ITAT: Section 54 Deduction Cannot Be Rejected For Not Depositing Long-Term Capital Gain In Account Scheme
States that the exercise of power under Section 263 to revise the assessment order was invalid
ITAT: Section 54 Deduction Cannot Be Rejected For Not Depositing Long-Term Capital Gain In Account Scheme
States that the exercise of power under Section 263 to revise the assessment order was invalid
The Delhi Bench of the Income Tax Appellate Tribunal (ITAT) has held that deduction under Section 54 of the Income Tax Act, 1961 cannot be disallowed merely for not depositing long-term capital gain (LTCG) that was not deposited in the capital gain account scheme.
The bench of Saktijit Dey (Vice President) and M. Balaganesh (Accountant Member) adopted a hyper-technical approach while dealing with the issue. The judges stated that when the basic conditions of Section 54(1) were satisfied, the assessee was entitled to claim the deduction under Section 54 of the IT Act.
The appellant-assessee is a resident individual. The Assessing Officer (AO) received information that the assessee sold an immovable property for Rs.62,06,000 and re-opened the assessment under Section 147.
On receiving a notice issued under Section 148, the assessee filed her Income Tax Return (ITR) declaring income of Rs.6,42,470, as already declared in the original ITR.
However, the AO directed the assessee to furnish the details of the properties sold and the resultant capital gain. The latter submitted the details of the property sold and the capital gain arising out of it.
The AO then discovered that the property was under the joint ownership of the assessee and another co-owner and was purchased for an amount of Rs.20 lakh.

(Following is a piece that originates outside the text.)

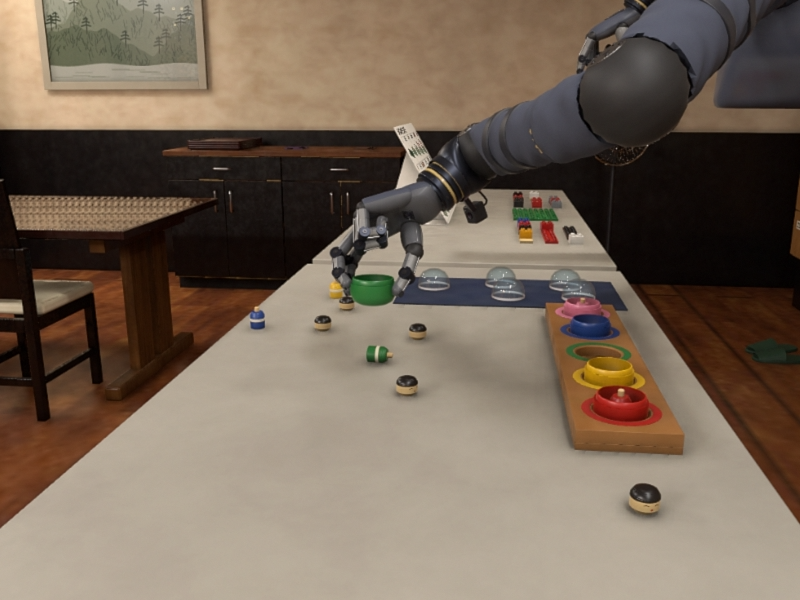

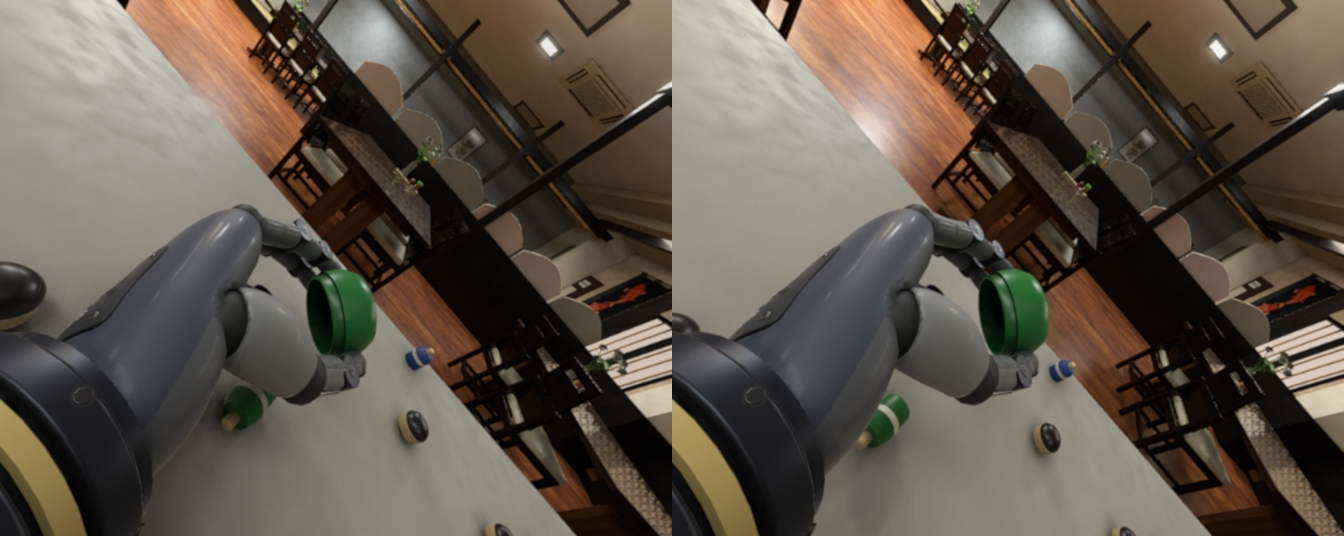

Out of that, the share of the assessee was Rs.10 lakh, whereas the property was sold for Rs.62,06,000. Thus, the assesses’ share was Rs.31,03,000.

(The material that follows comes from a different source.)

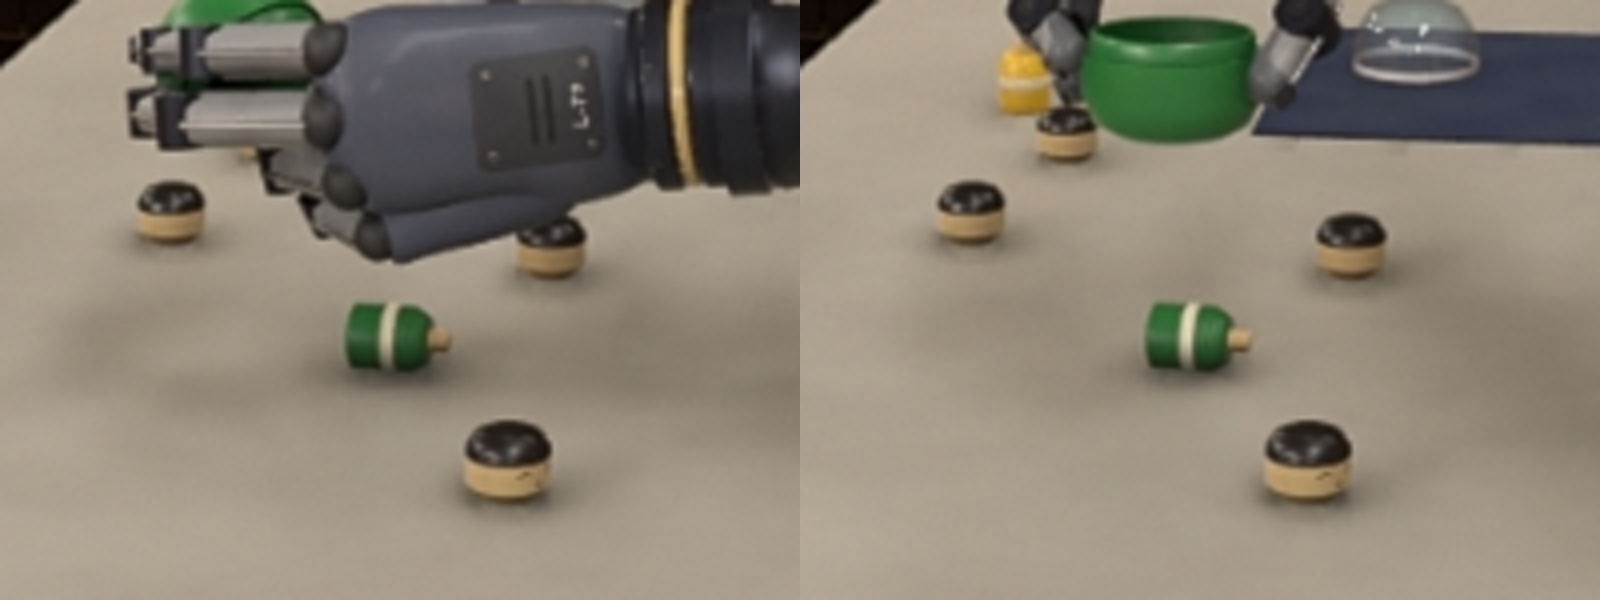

On reducing the cost of acquisition and indexation benefit, the LTCG arising out of the sale of property was Rs.14,59,324. The assessee invested in the purchase of a new residential property for the entire capital gain amount and, therefore, claimed exemption under Section 54. The AO accepted the ITR, and the assessment was done.
However, the Principal Commissioner of Income Tax (Appeals) later found that the capital gain amount was not deposited in the capital gain account scheme during the interim period until its utilization in the purchase or construction of the new property. The PCIT stated that due to the non-consideration of these facts, the assessment order was erroneous and prejudicial to the interest of the revenue department.
The PCIT thus issued a show-cause notice to the assessee stating why the assessment order should not be declared erroneous.
Thereafter, the assessee furnished a detailed reply objecting to the proposed action under Section 263.
However, the PCIT rejected it and set aside the assessment order. It directed the disallowance of the deduction claimed under Section 54, as the assessee failed to deposit the capital gain amount in the capital gain account scheme.
The ITAT held that only because the capital gain was not deposited in the scheme, the revisionary authority treated the assessment order as erroneous. It stated that the exercise of power under Section 263 to revise the assessment order was invalid.
Thus, the tribunal quashed the order and restored the assessment order.